I'll assume the user can remember multiple words of different lengths, for example ["london", "istanbul", "sheffield"].

You can use a Vigenere cipher with multiple keys. When you do this, the key for the cipher becomes as long as the least common multiple of the key words. Using the example words, we get 72 characters.

We then start with a string of 72 "A" characters, and then encrypt it using the Vigenere cipher with each key word.

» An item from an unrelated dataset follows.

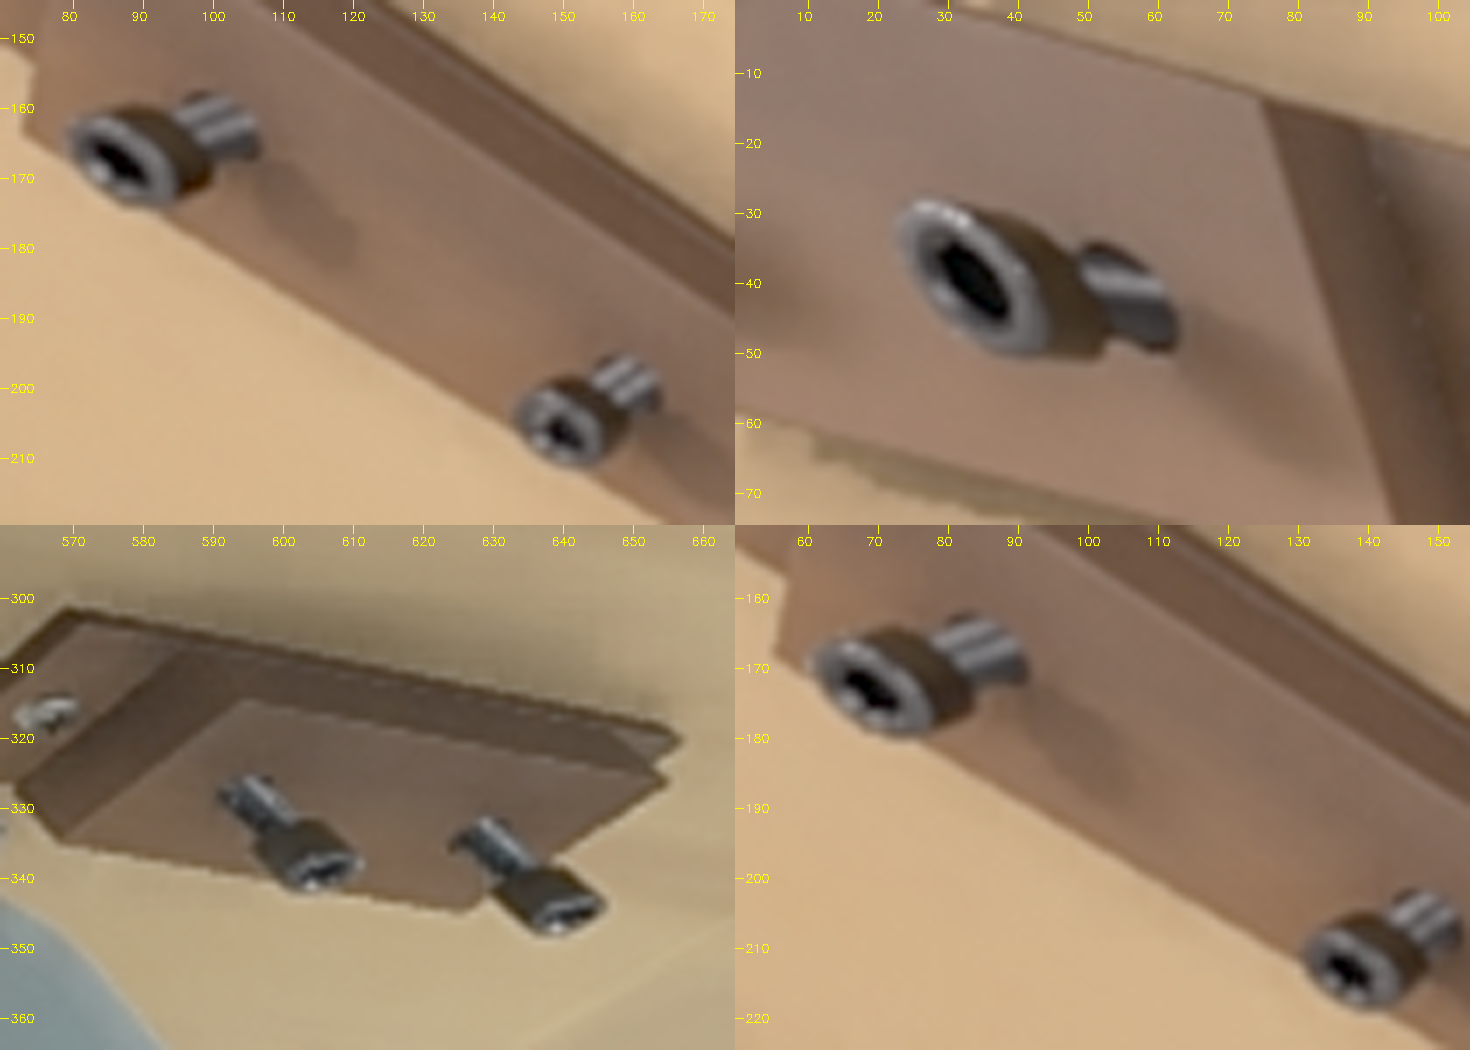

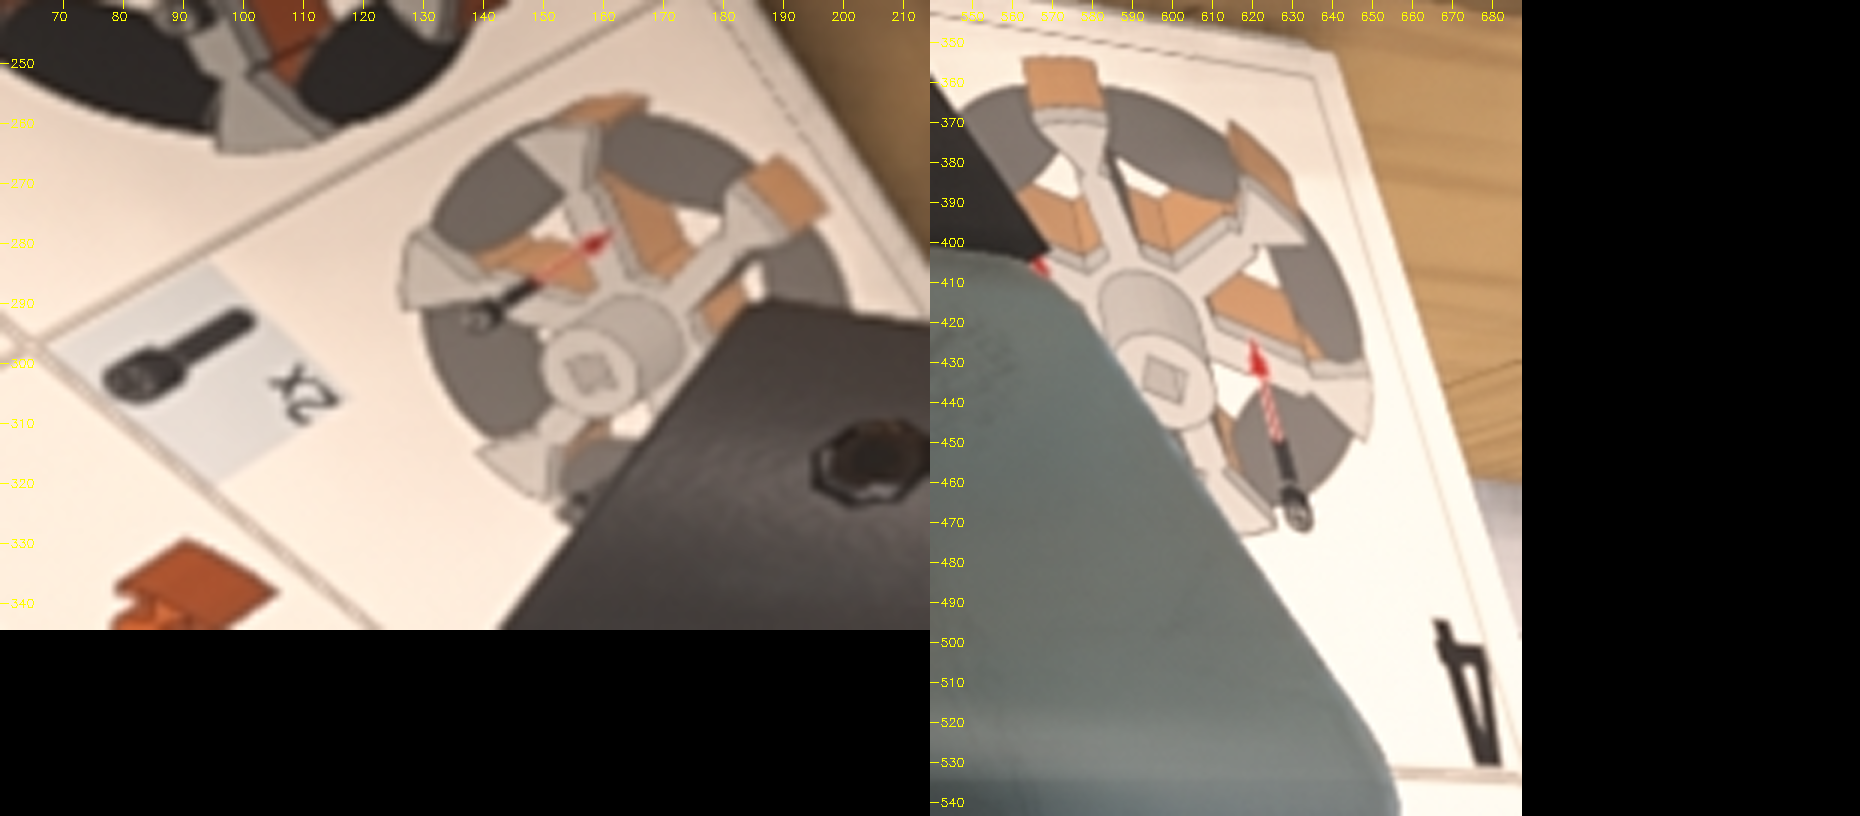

Keywords: ['LONDON', 'ISTANBUL', 'SHEFFIELD']
Least common multiple: 72
Initial key: AAAAAAAAAAAAAAAAAAAAAAAAAAAAAAAAAAAAAAAAAAAAAAAAAAAAAAAAAAAAAAAAAAAAAAAA
Encrypted with LONDON: LONDONLONDONLONDONLONDONLONDONLONDONLONDONLONDONLONDONLONDONLONDONLONDON
Encrypted with ISTANBUL: TGGDBOFZVVHNYPHOWFEOAEIYTGGDBOFZVVHNYPHOWFEOAEIYTGGDBOFZVVHNYPHOWFEOAEIY
Encrypted with SHEFFIELD: LNKIGWJKYNORDUPSHIWVEJNGXRJVISKEDZSQQWLTBNIZDWPCYLOHMRXGZAMVCAKGDJJTIITB
Final result: LNKIGWJKYNORDUPSHIWVEJNGXRJVISKEDZSQQWLTBNIZDWPCYLOHMRXGZAMVCAKGDJJTIITB

Here's some Python code that does this.

#!/usr/bin/env python3
import math
import sys

ALPHABET = "ABCDEFGHIJKLMNOPQRSTUVWXYZ"

vigenere = {}

for i, letter in enumerate(ALPHABET):
    a = list(ALPHABET)
    for _ in range(i):
        a.append(a.pop(0))
    vigenere[letter] = a

keywords = [x.upper() for x in sys.argv[1:]]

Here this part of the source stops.